Breaking That Awkward Silence.

We’ve all been in that uncomfortable situation that comes up periodically during qualitative research – DEAD SILENCE.
The conversation just stalls, and you have no idea what to ask next. So, what to do?  Here are a few solutions that will help to break the ice and get things jump-started.
First, Don’t Panic. This is an opportunity to reset the conversation and steer things in a new, perhaps unexpected, direction. If you don’t want to do that, go to the next topic. Unless you’ve covered every topic in your guide – including those ‘time-permitting ones’ – there should be more to discuss. So just move on.
Don’t Fear the Pause. This is hard, but silence can often be beneficial. Participants may feel a need to say something, and that could lead to an unexpected insight.
Take The Pause Head-On.  Say something like … “uh-oh – why has the room just gone quiet?
Make The Topic of Conversation the Conversation Itself.  It’s okay to encourage a bit of introspection to get things rolling again.  You can ask:
“How is this conversation making you feel?”

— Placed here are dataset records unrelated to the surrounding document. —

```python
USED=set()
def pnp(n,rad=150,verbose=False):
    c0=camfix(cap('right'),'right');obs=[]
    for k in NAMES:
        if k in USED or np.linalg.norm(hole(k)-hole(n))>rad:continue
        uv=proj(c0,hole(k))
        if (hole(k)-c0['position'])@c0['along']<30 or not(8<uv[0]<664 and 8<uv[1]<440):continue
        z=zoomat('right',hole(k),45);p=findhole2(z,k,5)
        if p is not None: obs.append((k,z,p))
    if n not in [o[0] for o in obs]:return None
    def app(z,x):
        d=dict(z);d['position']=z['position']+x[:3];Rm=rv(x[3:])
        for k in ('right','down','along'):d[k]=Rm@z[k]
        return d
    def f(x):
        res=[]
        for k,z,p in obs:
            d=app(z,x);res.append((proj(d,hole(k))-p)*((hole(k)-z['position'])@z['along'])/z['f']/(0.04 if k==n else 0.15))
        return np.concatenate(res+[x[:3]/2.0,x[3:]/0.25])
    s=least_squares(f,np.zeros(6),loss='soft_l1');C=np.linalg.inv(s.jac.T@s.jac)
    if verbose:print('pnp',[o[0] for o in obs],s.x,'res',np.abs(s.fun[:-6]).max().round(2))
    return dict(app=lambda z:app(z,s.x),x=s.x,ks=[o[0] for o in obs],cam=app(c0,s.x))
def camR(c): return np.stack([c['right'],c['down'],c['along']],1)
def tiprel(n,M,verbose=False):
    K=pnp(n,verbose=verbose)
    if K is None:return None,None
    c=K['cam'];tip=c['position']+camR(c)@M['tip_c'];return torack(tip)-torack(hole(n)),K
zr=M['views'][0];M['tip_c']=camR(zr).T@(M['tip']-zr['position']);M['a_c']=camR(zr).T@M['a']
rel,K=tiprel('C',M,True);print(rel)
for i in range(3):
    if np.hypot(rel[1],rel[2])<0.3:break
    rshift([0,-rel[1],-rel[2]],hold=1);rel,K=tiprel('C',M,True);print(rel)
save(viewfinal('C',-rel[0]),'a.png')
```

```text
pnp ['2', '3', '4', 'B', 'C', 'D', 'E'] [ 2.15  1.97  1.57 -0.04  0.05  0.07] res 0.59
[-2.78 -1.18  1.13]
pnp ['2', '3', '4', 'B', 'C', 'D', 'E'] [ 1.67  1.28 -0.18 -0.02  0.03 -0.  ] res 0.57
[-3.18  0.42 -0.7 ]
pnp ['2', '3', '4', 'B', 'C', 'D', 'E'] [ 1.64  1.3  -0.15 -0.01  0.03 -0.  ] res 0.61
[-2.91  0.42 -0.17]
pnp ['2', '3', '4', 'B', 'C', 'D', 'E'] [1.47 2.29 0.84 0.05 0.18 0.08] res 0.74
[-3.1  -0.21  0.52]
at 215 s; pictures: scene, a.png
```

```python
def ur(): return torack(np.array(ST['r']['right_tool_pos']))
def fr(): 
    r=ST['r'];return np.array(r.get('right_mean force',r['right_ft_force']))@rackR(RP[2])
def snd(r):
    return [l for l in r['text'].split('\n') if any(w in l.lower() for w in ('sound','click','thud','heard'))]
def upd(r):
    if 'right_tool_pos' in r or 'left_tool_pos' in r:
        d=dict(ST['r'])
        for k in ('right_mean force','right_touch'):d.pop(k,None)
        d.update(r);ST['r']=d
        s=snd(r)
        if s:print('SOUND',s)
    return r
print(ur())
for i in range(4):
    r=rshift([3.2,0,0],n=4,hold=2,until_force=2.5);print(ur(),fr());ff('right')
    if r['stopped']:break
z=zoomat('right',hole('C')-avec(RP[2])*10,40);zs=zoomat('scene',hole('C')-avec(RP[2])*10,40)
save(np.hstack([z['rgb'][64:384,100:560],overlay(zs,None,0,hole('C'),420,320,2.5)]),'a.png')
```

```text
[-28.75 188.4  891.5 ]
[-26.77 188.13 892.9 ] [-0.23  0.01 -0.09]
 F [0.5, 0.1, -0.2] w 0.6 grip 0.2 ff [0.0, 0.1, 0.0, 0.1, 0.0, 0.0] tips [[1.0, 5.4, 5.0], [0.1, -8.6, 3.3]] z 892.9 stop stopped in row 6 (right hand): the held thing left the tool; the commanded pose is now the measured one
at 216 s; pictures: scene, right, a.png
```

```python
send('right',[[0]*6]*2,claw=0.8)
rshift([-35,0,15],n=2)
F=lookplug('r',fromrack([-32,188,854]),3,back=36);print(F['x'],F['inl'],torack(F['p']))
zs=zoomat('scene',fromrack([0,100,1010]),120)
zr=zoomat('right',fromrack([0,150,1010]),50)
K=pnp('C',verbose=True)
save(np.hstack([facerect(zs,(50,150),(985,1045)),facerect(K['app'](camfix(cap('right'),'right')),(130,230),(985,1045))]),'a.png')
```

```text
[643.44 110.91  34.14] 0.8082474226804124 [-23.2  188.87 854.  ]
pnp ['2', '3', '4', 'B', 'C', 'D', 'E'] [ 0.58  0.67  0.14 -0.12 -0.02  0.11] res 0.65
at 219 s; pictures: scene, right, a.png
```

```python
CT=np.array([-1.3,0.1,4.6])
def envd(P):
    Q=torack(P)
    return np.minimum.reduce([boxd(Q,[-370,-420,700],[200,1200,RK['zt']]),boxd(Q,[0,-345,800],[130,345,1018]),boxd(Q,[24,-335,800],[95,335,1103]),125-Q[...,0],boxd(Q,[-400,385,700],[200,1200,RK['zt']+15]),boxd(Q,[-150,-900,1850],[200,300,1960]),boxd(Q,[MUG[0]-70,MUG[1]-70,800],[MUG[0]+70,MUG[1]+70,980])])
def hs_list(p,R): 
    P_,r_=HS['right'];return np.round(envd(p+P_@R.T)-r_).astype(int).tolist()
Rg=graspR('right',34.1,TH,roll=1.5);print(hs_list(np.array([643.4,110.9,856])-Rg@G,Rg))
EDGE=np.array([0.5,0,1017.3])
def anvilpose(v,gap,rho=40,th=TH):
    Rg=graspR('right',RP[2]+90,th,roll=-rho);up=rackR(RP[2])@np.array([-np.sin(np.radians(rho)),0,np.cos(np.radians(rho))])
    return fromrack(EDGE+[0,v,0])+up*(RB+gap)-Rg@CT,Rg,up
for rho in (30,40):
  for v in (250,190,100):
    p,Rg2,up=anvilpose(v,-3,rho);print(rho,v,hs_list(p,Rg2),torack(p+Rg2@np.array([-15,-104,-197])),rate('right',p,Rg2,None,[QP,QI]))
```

“Has anything said in this conversation surprised you?”
“Have your thoughts and feelings about this topic changed in the course of this conversation?”
“Is there something we’re not talking about here that we should?”
“Is there something unsaid lurking beneath the surface of this conversation?”
Have A Few ‘Back Pocket’ Questions. Be prepared for that sudden lull. It’s a good idea to have some ‘questions for all occasions’ to ask if you’re stuck. I recently heard Stephen Colbert call this the – In case of emergency, break glass, remove question’ question. Here are mine:
“What do I not seem to understand about this topic?”
“What don’t people understand about this topic?”
“Who do you think this product/brand/category is for?”
“You used the term ______ a minute ago.  What did you mean by that?”
So, don’t fear awkward silence.  It happens naturally during many conversations. Use it to your advantage and possibly to gain insights you never anticipated. Awkward silence can be your friend – if you’ll let it.
My thanks to master moderators Michelle Ogren Jeffrys and Pam Goldfarb Liss for their input on this topic.